Formação

Qual a relação entre uma porta e Jesus?

As ovelhas de Jesus entram e saem.

Jesus apresentou-se como o Pastor que cuida ternamente de suas ovelhas, conduzindo-as por entre as tribulações deste mundo para o lugar de uma eterna felicidade. Empregou imagens pastoris: redil, ovelhas, porta, pastor, mas alertou que há também assaltante.

Estes termos haviam sido empregados outrossim nos salmos e pelos profetas, sendo o povo como um rebanho, tendo a Deus como pastor. Imagem bucólica, simpática, pois o termo da comparação é ovelha e não cabrito e Jesus, verdadeiramente, primava pela delicadeza de suas alegorias. Cumpre, porém, sempre ir além da metáfora, por mais afetuosa que seja, para captar a lição, a mensagem.

Tanto isto é verdade que Cristo se diz a porta do redil e também o pastor e são duas funções diferentes que merecem reflexão. Em primeiro lugar, Ele queria deixar claro que os cristãos se separariam do judaísmo e, dissociados do mesmo, formariam um outro grupo. Haveria, contudo, incursões dos chefes judeus que tentariam assaltar o seu rebanho. Foi isto que muitos que o ouviram não entenderam. Jesus, porém, explica, mas firma a mesma imagem: “Eu sou a porta”. Para bem embrenhar-se na mensagem de Cristo é preciso que se fixe o que é uma porta, como é feita e para que serve.

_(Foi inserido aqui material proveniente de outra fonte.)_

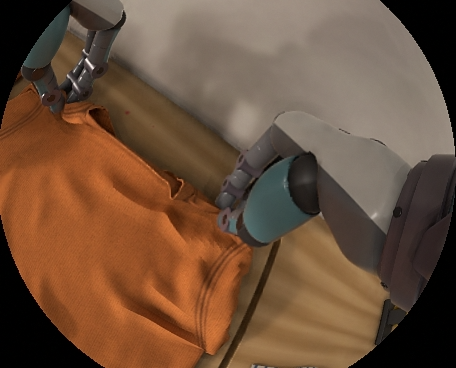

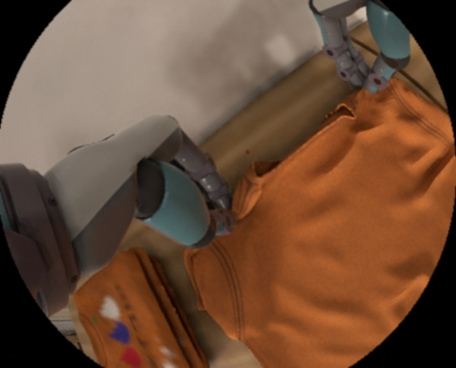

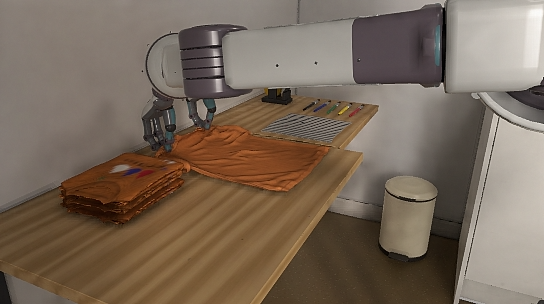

Qual a relação então entre uma porta e Jesus? Seria ele uma porta fechada com uma chave, como proteção, sempre trancada? Nada disto. Quem passasse por esta porta estaria salvo, entraria e sairia sempre encontrando pastagens verdejantes. A imagem empregada por Cristo é de um simbolismo muito forte. Ele não falou em porta de prisões, mas daquela que está sempre aberta para o uso de uma liberdade com responsabilidade. As ovelhas de Jesus entram e saem.

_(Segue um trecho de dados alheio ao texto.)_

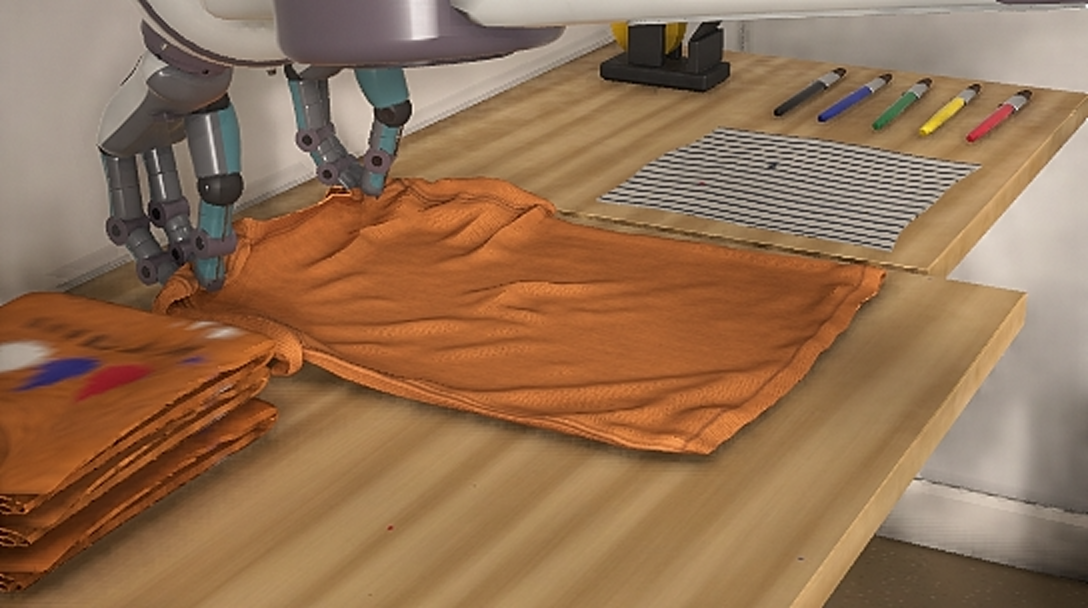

Estão no mundo, mas não são do mundo, mas em todos os lugares conservam sua identidade, espiritualmente crescendo em todas as circunstâncias. Não escutam as vozes dos mercenários, pois distinguem bem a voz do Bom Pastor. Tais ovelhas dão o testemunho de um rebanho, de uma Igreja fiel que dissemina a Verdade sem desgosto, sem julgamento, sem medo, jamais, porém, traindo o seu Pastor.

Esta Igreja não se deixa dominar pelo temor, não recusa ver a realidade, porque é um rebanho que não se refugia na ilusão ou no mito. Eis porque Cristo ressuscitado desejou tantas vezes a paz a suas ovelhas. Esta paz que não procede da força como acontece com a oferecida pelos dominadores, porque paz que não constrange, nem pressiona. Paz que permite resistir à covardia e que se torna a verdadeira liberdade, liberdade dos que entram e saem pela porta do redil, que é o próprio Cristo.

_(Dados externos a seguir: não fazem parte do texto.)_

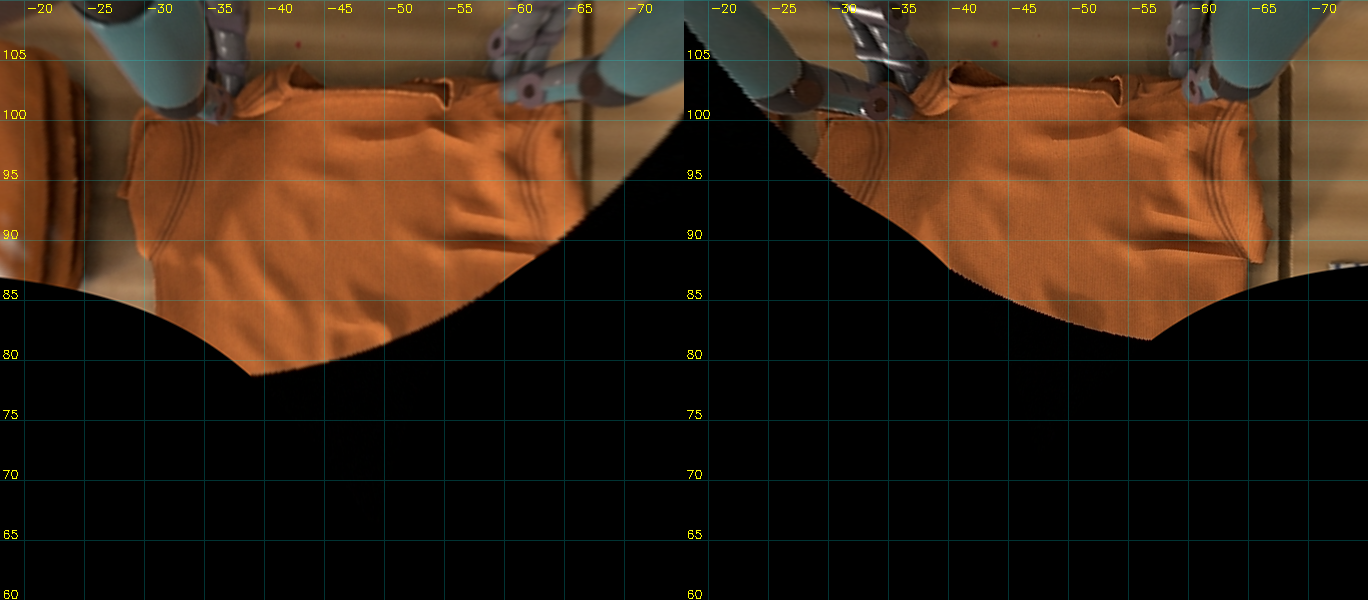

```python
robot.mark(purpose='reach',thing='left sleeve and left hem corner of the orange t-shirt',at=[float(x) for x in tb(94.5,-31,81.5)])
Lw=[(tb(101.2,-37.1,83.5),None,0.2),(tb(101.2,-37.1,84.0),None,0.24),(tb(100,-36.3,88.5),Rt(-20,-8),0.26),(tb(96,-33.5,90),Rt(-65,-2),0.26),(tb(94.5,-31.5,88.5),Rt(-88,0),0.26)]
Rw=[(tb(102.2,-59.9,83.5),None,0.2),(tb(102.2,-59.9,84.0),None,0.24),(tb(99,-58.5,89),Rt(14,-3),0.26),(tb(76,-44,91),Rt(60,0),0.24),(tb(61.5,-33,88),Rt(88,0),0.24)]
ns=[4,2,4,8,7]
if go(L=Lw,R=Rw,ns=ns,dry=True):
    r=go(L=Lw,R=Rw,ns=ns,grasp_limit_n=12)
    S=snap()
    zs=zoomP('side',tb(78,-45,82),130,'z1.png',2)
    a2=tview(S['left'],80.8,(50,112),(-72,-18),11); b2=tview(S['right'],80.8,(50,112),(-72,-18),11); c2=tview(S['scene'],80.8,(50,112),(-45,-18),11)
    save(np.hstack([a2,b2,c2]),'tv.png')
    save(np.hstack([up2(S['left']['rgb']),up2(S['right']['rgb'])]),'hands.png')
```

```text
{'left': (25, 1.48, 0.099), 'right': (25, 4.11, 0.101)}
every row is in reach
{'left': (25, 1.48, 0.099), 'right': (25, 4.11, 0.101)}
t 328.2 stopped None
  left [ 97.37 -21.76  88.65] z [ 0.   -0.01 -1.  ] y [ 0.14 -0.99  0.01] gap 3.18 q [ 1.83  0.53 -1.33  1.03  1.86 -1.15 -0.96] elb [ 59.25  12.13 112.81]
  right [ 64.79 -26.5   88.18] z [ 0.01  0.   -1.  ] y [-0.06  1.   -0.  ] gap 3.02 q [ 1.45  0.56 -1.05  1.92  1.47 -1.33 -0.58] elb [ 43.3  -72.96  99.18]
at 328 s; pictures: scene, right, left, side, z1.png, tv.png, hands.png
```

A vida do cristão resgatado, ovelha do Bom Pastor, é uma existência em Cristo e por Cristo, brotando duma união sacramental e sobrenatural com Ele e se traduzindo na fé e no amor. Tudo isto porque Ele é a passagem para a vida eterna. Ele é o guia da humanidade. Está acima de todos os arquitetos de idéias, de todas as ideologias e, fora dele, são vãs as promessas de felicidade. Em Cristo, o único mediador, Deus quer a salvação de todos os homens (1 Tm 2,4-5).

Não há no céu e na terra outro nome pelo qual possamos ser salvos senão no nome de Jesus. Nunca, porém, em período algum da história, como neste início de milênio, a humanidade teima em se afastar daquele que é a porta pela qual todos devem passar para encontrar uma beatitude que, em vão, é buscada na divinização do próprio homem e da natureza, insuflado tudo isto pelas forças sublevadas e organizadas do mal.

Haverá sempre aqueles que recusarão o Bom Pastor, preferindo entrar nos palácios da ilusão pela porta da incredulidade. Entretanto, aquelas ovelhas que deparam a porta da autêntica realização encontram as forças da redenção que estão em Cristo. Estas são as energias da vitória, da vida e da eternidade feliz. Como bem se expressou Karl Adam o homem e Cristo são como a pergunta e a resposta, como o desejo e sua realização. Quem acha em Cristo a resposta à sua pergunta e a realização de seu desejo, este, sim, está salvo! Longe dele só desventura.